“We carry around so much in our lives, so much anxiety and stress, to have one less thing is, honestly, a blessing.” - Stephanie Witherspoon
As women, we’re often in the crosshairs of competing directives. We’re bombarded with images emphasizing youth and beauty while we’re also implored to accept ourselves and to age gracefully. It’s a Catch 22. You feel slightly bad about the onset of aging and slightly bad if you decide to do something about. I’d even used to joke with friends, “it’s either Botox or bangs!” The problem with all of this, of course, is how focused it is on external judgments. Why did I feel like I needed to give myself permission?
I knew I did want Botox. I’d find myself in the bathroom mirror pulling on my forehead until the creases were smoothed away; feeling both my skin and spirit sag whenever I released my hand. How many times did I relive this little disappointment? How many mirrors did I pass in quiet judgment?
The procedure itself is laughingly simple given all my hand-wringing over whether to do it. My clinician, Tracie, was easy-going and listened carefully to my concerns. The actual treatment took less than 5 minutes. Less time than it takes to get a latte. Way less time than it takes to grow out bangs.

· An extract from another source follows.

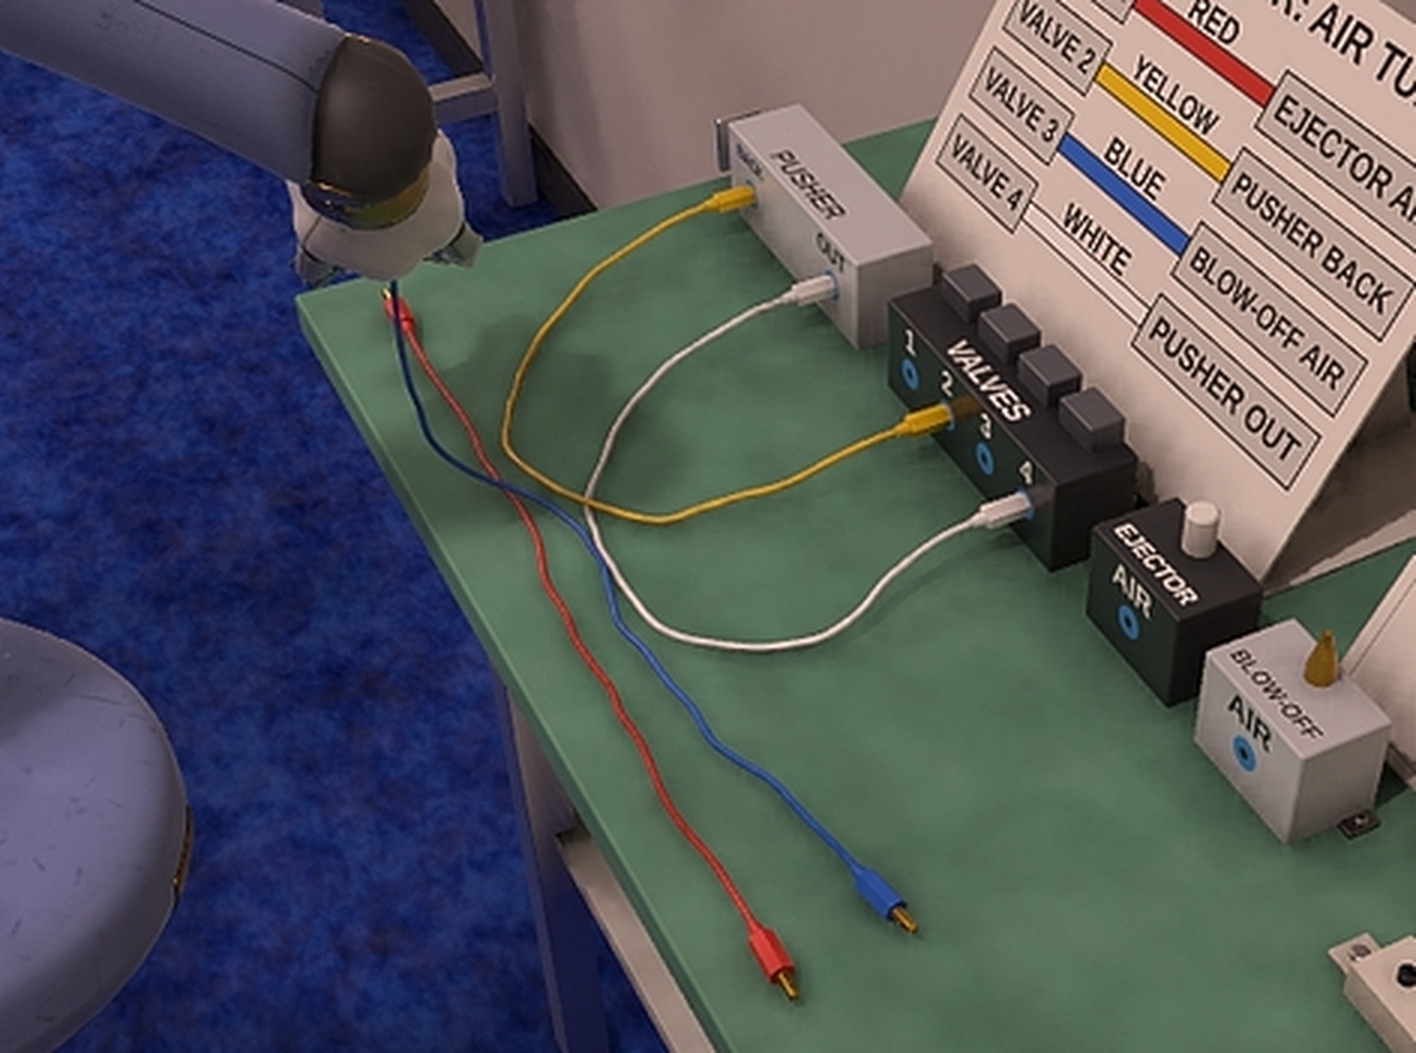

My results are subtle, as subtle as the dissatisfaction I’d been carrying around with me all this time. It’s not so much that Botox gave me something, more that it removed a faintly unpleasant feeling I couldn’t quite place. We carry around so much in our lives, so much anxiety and stress, to have one less thing is, honestly, a blessing. I feel lighter. I pass mirrors now and feel the absence of judgment which gives me a newfound confidence; a hair's-breadth increase of happiness. All I had to do to get it was five minutes and the permission to not care what anybody else thinks.